I never thought I’d be one for working form home. I always liked the idea of going to the office and then going home. They were two distinct places and never the twain shall meet…mostly. Even that mostly was never that big a deal. Obviously home life would find it’s way into the office and the occasional day working from home always felt somewhat liberating for not having requiring a commute. Yet for the past 14 years of this pandemic, working from home is exactly what I’ve found myself doing. And you know what? It’s not that bad.
I have found myself well positioned to handle not only the economic impacts of this pandemic (of which I am grateful), but also the social and familial aspects. The economic side is quite simple: With the exception of ops shifts where I have to be physically present in the TSC (the days where I get to make things happen in space), I have a job that can easily be done from anywhere. Again, very grateful for this. It hasn’t all been smooth sailing though. I have found myself to be equally productive at home as I am in the office, though the impediments to productivity are different and thus have required some adjustments.
Prior to the lockdown I could probably count on one hand in the last couple years that The Peanut (through Flower) called to ask me a question or tell me about some new and exciting bug. Now all he has to do is come downstairs. So now I know exactly when packages or mail arrive. Or when a truck starts tearing up the street. Not only that but there are all the other home issues that suddenly crop up. “Oh, it’s lunch time. Hmmm. Better clean the kitchen from top to bottom before making a sandwich.” On the upside though, I have finally cleaned up the basement which, in turn has become my work enclave. Also there’s a bar.
But these distractions, while different in nature, are really no different than being in an office and having someone stop by to shoot this shit, or ask a question about a problematic and difficult to deal with project. Though I suppose the latter still happens regularly…
Probably the biggest downside has been all the conference calls/Teams meetings. I have never liked conference calls to begin with. I find them tedious and difficult to pay attention to, and that’s when I’m locked in a room with other people actively engaged in the conversation. And, of course, it doesn’t help that I work on not only a work laptop, but also a fancy new gaming desktop that I built at the beginning of this whole ordeal. Though if I’m being perfectly honest, it’s actually that old office standby Microsoft Solitaire that provides the majority of distractions during ‘working’ hours (which these days are…well…anytime?).

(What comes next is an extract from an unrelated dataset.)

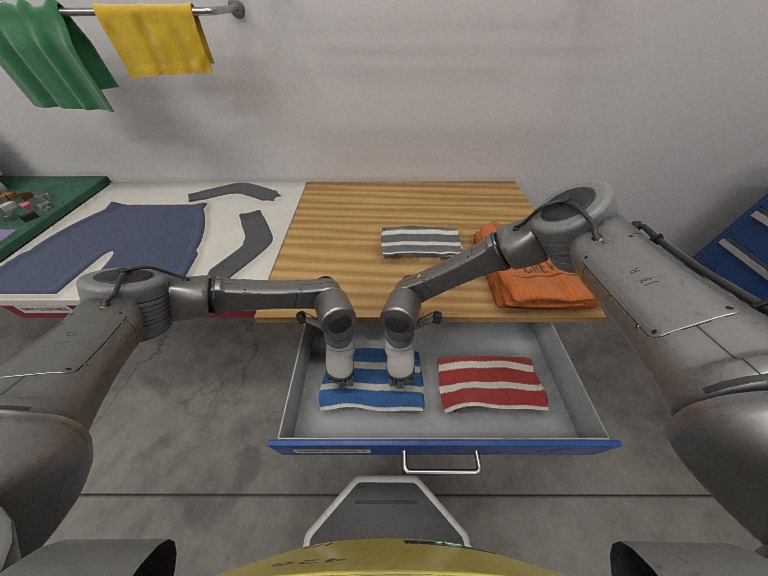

While the work side of things has required some significant adjustment, the family side didn’t change all too much. On that front I know that I’ve lucked out amazingly. First off I’m not single, living alone. While I would have no issues overall with that, I also know myself well enough to know that there would be no schedule. There would be no plan. Day and night would be meaningless. Even a roommate would necessarily counteract that. But being married, at least there’s someone there to kick your ass out of bed…eventually. Probably the biggest saving grace, though, is that the boys are still too young for school. The Peanut was in a preschool program but we decided not to send him for the fall. Even when he was in it it was a half a day. It was easy to tell him that school was over for the season and then just move on with our lives. It did get a tad difficult because after a while it became patently obvious that he was getting cabin fever from not being allowed to go anywhere. You know things are bad when a four year old begs to go to the grocery store and get out of the car and go in the store (he also knows he gets a cookie there, or at least did). I started taking him to Petco with me because even pre-pandemic it was always relatively empty.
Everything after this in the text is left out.